Emergency tax is a temporary code your employer or pension provider uses when HMRC has not yet given them your full tax details. It is not a penalty — it is a stop-gap that errs on the side of taking more tax so you do not under-pay. The downside is that, until your real code arrives, your take-home pay can be noticeably lower than it should be.

The most common trigger is starting a new job without a P45, taking a flexible pension lump sum, or having a second source of income. The good news is that an emergency code is almost always corrected automatically once HMRC catches up, and any overpaid tax comes back to you.

The three emergency codes explained

CodeWhat it doesAllowance
1257L W1/M1Gives the allowance, but only for the current week/month — not cumulative£12,570 (split)
BRTaxes every pound at the basic 20% rateNone
0TNo allowance; taxes at 20%, then 40%, then 45% as you cross the bandsNone

The key difference between 1257L W1/M1 and the normal cumulative 1257L is the "Week 1 / Month 1" flag. A cumulative code looks at your pay across the whole year so far and spreads your £12,570 allowance evenly. A W1/M1 code resets every period, so if you started part-way through the year you cannot reclaim the allowance you "missed" in earlier months until the code is corrected.

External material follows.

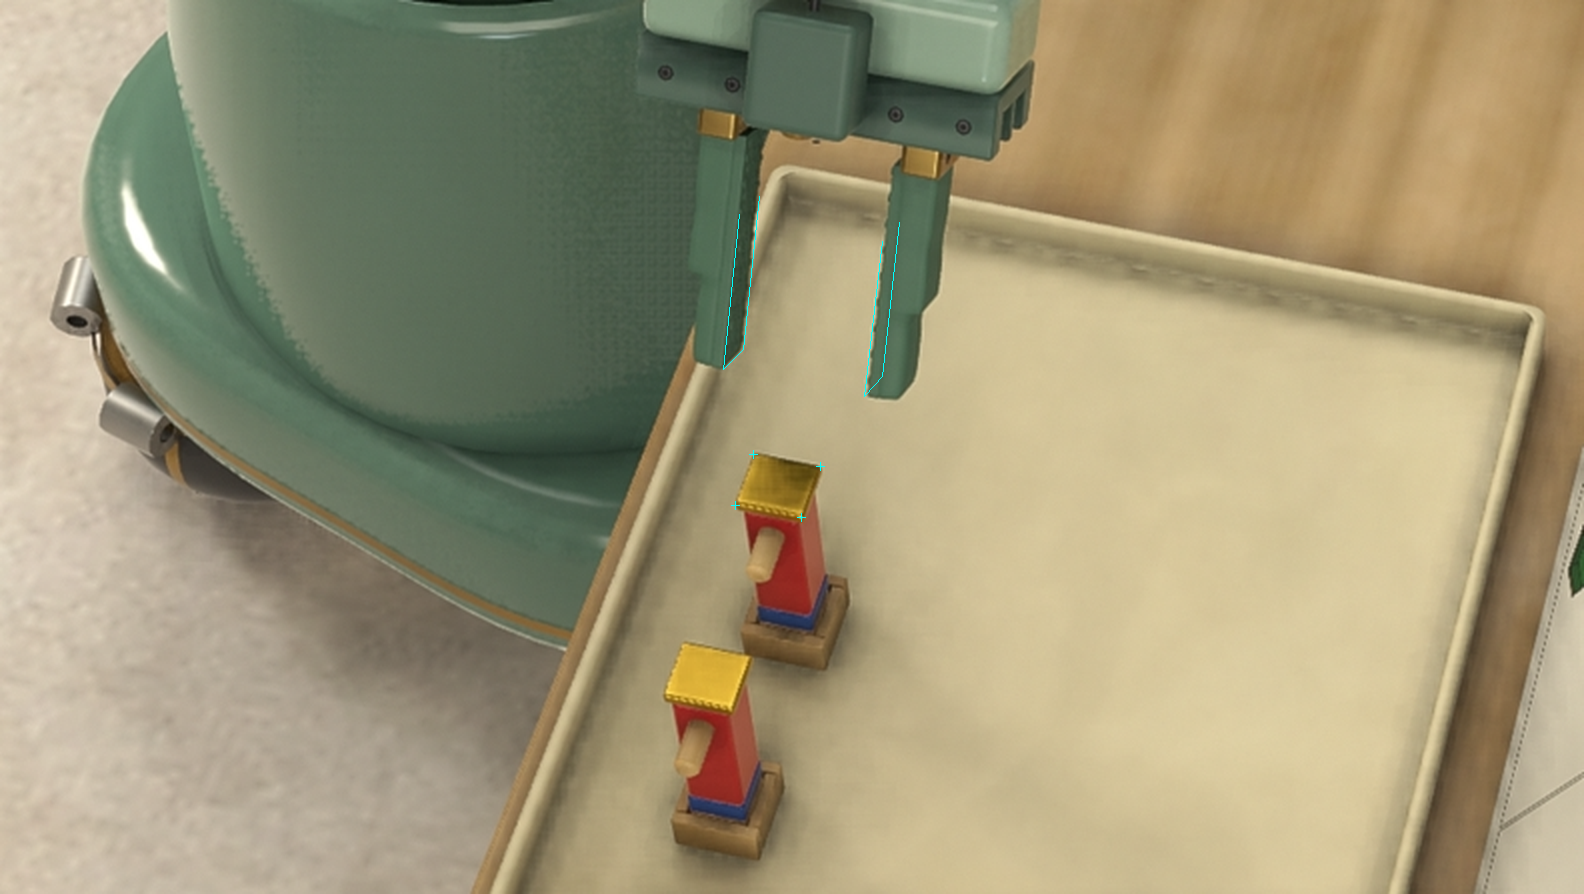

Extra tax under each code on £2,500/month

£291 1257L £291 W1/M1 £500 BR £500 0T

Illustrative monthly Income Tax on £2,500 gross. BR and 0T cost roughly £209 more per month than the normal code until HMRC updates it.

Worked example: £2,500 a month on BR

Suppose you start a new job on £30,000 (£2,500 a month) and are put on a BR code because you had no P45:

  • Under the normal cumulative 1257L code, monthly tax is about £291 — your £1,047.50 monthly allowance is applied, and 20% is charged on the rest.
  • Under BR, you get no allowance and pay 20% on the full £2,500 = £500.
  • That is an extra £209 a month taken in tax until the code is fixed.

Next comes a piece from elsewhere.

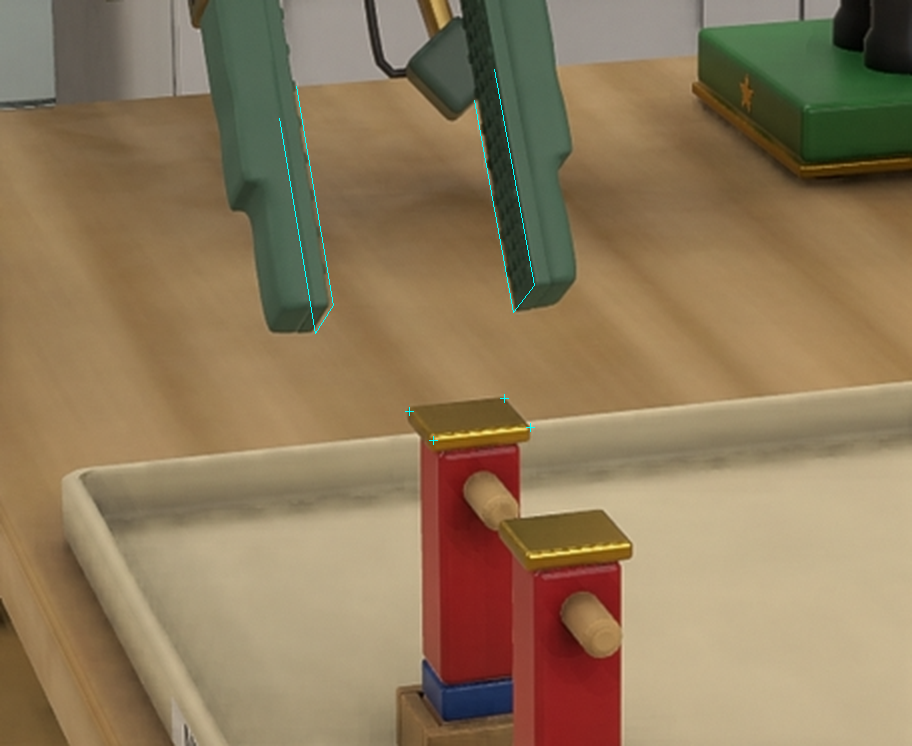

Once HMRC issues your correct code, the overpayment is repaid — often as a refund in your very next payslip when a cumulative code is applied.

How to reclaim emergency tax

  • Give your employer your P45 from your last job, or complete a Starter Checklist so HMRC can issue the right code.
  • Check your tax code online via your Personal Tax Account on GOV.UK — you can see and challenge the code HMRC holds.
  • Pension lump sums: use HMRC forms P55, P53Z or P50Z to claim back over-taxed flexible drawdown without waiting until year end.
  • After the tax year ends, HMRC reconciles your record and sends a P800 with any refund due.

For a full picture of what your pay should be once the code is corrected, try our salary calculator or the National Insurance calculator.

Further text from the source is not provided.